ADZ: La grâce en vue – JDD

Plus de cinq mois après leur arrestation, les six humanitaires de l’Arche de Zoé pourraient recouvrer la liberté. Le Conseil supérieur de la magistrature du Tchad a en effet rendu un avis favorable à la demande de grâce présidentielle. Idriss Déby pourrait ainsi accorder son pardon dans les prochains jours. Eric Breteau et ses compagnons n’en ont toutefois pas fini avec la justice.

La liberté se rapproche pour les six humanitaires de l’Arche de Zoé. Le Conseil supérieur de la magistrature (CSM) du Tchad a en effet émis vendredi un avis positif pour une grâce présidentielle. Idriss Déby pourra ainsi accorder son pardon dans les prochains jours, mettant fin à une affaire qui dure depuis fin octobre et s’était soldé par une peine de huit ans de travaux forcés au Tchad, transformé en huit ans de rétention en France.

La sortie de la prison de Fresnes est désormais suspendue à un simple paraphe du chef de l’Etat tchadien. Depuis octobre, l’affaire avait pris un tour politique, avec une implication personnelle des deux présidents, Idriss Déby et Nicolas Sarkozy, et en toile de fond, les conflits dans l’est du Tchad. Début février, Paris avait été le principal soutien des forces gouvernementales tchadiennes lorsque celles-ci étaient acculées dans la capitale N’Djamena. Passé proche du renversement, Idriss Déby avait ensuite ouvert la porte à une grâce éventuelle, se disant « prêt à pardonner« . Les avocats français avaient alors immédiatement transmis les demandes de grâce.

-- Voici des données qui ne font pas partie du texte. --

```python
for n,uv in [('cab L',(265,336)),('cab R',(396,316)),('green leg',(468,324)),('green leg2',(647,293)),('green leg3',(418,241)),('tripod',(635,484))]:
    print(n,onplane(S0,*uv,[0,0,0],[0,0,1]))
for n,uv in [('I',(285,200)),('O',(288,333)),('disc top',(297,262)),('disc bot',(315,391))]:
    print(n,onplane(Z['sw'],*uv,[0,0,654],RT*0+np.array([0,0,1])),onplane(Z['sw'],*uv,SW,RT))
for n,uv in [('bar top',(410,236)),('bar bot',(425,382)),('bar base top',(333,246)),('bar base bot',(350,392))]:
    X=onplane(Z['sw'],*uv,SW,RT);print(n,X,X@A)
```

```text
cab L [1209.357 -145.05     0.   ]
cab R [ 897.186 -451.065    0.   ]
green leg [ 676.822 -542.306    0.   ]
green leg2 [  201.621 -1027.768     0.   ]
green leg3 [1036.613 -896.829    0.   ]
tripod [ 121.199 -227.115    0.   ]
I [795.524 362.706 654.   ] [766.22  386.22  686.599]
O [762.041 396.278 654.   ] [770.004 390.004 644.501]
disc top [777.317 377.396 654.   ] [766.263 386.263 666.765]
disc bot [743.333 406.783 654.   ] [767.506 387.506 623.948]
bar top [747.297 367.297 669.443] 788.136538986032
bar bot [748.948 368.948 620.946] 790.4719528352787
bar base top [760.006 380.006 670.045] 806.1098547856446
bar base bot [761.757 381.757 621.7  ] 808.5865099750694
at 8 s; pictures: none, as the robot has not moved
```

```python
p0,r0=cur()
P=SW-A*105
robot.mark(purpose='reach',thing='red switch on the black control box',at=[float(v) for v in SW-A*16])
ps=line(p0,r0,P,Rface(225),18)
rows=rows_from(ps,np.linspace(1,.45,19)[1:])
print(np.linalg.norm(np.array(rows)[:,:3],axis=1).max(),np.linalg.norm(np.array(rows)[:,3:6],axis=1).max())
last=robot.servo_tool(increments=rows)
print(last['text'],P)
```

Une indemnisation à régler

Les ennuis ne devraient cependant pas s’arrêter là pour les humanitaires qui ont essayé d’emmener en France 103 enfants qu’ils présentaient comme des orphelins du Darfour. Quatre d’entre eux, dont le président de l’Arche de Zoé, Eric Breteau, sont mis en examen par la justice française. Ils sont poursuivis pour « aide au séjour irrégulier de mineurs étrangers en France« , « exercice illégal de l’activité d’intermédiaire en vue d’adoption » et « escroquerie« .

Il reste aussi à régler la question de l’indemnisation des familles. La justice tchadienne l’avait fixée à quelque 8 millions d’euros. Le gouvernement a précisé qu’il ne paierait pas la note. « Ce n’est pas l’Etat français qui a été condamné, et donc ce n’est pas à lui de payer, ce n’est pas à lui de se substituer. (…) C’est une ONG dont les agissements ont été jugés illégaux par la justice tchadienne et également par la justice française« , avait prévenu le porte-parole de l’Elysée. En évoquant la grâce, début mars, Idriss Déby avait rappelé que la question financière devait trouver une solution. La liberté a un prix.